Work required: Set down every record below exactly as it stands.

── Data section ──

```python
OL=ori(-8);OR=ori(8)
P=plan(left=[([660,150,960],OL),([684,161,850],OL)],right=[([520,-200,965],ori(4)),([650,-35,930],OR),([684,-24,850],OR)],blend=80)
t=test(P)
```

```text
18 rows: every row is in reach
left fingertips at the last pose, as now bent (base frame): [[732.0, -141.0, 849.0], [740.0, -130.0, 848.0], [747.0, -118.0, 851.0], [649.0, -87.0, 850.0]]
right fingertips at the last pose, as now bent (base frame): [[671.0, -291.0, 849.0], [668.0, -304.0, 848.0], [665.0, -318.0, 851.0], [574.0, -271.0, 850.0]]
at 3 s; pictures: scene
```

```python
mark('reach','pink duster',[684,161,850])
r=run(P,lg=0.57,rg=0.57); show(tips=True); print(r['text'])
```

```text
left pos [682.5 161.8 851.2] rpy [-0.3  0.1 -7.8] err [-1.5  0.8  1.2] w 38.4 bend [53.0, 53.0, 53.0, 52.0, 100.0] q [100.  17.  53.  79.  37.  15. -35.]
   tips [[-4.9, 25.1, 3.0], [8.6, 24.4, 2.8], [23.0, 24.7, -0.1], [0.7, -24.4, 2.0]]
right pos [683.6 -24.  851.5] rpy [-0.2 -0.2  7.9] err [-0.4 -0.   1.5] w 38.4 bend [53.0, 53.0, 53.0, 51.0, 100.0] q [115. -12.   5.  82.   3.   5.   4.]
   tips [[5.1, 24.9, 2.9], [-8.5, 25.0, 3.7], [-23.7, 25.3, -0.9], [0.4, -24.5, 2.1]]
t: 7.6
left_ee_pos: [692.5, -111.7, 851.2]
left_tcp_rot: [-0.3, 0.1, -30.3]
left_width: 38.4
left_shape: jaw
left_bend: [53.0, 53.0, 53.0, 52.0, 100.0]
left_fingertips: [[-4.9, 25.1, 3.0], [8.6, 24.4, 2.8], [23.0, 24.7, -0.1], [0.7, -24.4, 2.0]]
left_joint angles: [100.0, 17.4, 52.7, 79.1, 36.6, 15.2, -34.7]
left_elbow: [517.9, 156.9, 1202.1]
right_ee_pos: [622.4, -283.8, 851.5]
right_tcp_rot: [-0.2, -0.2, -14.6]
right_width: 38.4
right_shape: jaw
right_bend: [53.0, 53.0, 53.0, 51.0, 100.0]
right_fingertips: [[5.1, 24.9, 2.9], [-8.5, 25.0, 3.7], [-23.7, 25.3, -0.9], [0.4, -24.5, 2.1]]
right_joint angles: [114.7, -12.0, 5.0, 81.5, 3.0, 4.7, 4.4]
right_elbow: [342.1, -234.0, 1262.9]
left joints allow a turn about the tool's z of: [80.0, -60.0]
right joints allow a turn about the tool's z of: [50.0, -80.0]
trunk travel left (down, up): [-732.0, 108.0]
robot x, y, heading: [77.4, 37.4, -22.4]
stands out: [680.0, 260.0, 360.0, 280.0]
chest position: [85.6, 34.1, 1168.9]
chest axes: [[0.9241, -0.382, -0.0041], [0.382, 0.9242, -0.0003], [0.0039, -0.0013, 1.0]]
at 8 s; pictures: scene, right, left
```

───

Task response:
```python
OL=ori(-8);OR=ori(8)
P=plan(left=[([660,150,960],OL),([684,161,850],OL)],right=[([520,-200,965],ori(4)),([650,-35,930],OR),([684,-24,850],OR)],blend=80)
t=test(P)
```

```text
18 rows: every row is in reach
left fingertips at the last pose, as now bent (base frame): [[732.0, -141.0, 849.0], [740.0, -130.0, 848.0], [747.0, -118.0, 851.0], [649.0, -87.0, 850.0]]
right fingertips at the last pose, as now bent (base frame): [[671.0, -291.0, 849.0], [668.0, -304.0, 848.0], [665.0, -318.0, 851.0], [574.0, -271.0, 850.0]]
at 3 s; pictures: scene
```

```python
mark('reach','pink duster',[684,161,850])
r=run(P,lg=0.57,rg=0.57); show(tips=True); print(r['text'])
```

```text
left pos [682.5 161.8 851.2] rpy [-0.3  0.1 -7.8] err [-1.5  0.8  1.2] w 38.4 bend [53.0, 53.0, 53.0, 52.0, 100.0] q [100.  17.  53.  79.  37.  15. -35.]
   tips [[-4.9, 25.1, 3.0], [8.6, 24.4, 2.8], [23.0, 24.7, -0.1], [0.7, -24.4, 2.0]]
right pos [683.6 -24.  851.5] rpy [-0.2 -0.2  7.9] err [-0.4 -0.   1.5] w 38.4 bend [53.0, 53.0, 53.0, 51.0, 100.0] q [115. -12.   5.  82.   3.   5.   4.]
   tips [[5.1, 24.9, 2.9], [-8.5, 25.0, 3.7], [-23.7, 25.3, -0.9], [0.4, -24.5, 2.1]]
t: 7.6
left_ee_pos: [692.5, -111.7, 851.2]
left_tcp_rot: [-0.3, 0.1, -30.3]
left_width: 38.4
left_shape: jaw
left_bend: [53.0, 53.0, 53.0, 52.0, 100.0]
left_fingertips: [[-4.9, 25.1, 3.0], [8.6, 24.4, 2.8], [23.0, 24.7, -0.1], [0.7, -24.4, 2.0]]
left_joint angles: [100.0, 17.4, 52.7, 79.1, 36.6, 15.2, -34.7]
left_elbow: [517.9, 156.9, 1202.1]
right_ee_pos: [622.4, -283.8, 851.5]
right_tcp_rot: [-0.2, -0.2, -14.6]
right_width: 38.4
right_shape: jaw
right_bend: [53.0, 53.0, 53.0, 51.0, 100.0]
right_fingertips: [[5.1, 24.9, 2.9], [-8.5, 25.0, 3.7], [-23.7, 25.3, -0.9], [0.4, -24.5, 2.1]]
right_joint angles: [114.7, -12.0, 5.0, 81.5, 3.0, 4.7, 4.4]
right_elbow: [342.1, -234.0, 1262.9]
left joints allow a turn about the tool's z of: [80.0, -60.0]
right joints allow a turn about the tool's z of: [50.0, -80.0]
trunk travel left (down, up): [-732.0, 108.0]
robot x, y, heading: [77.4, 37.4, -22.4]
stands out: [680.0, 260.0, 360.0, 280.0]
chest position: [85.6, 34.1, 1168.9]
chest axes: [[0.9241, -0.382, -0.0041], [0.382, 0.9242, -0.0003], [0.0039, -0.0013, 1.0]]
at 8 s; pictures: scene, right, left
```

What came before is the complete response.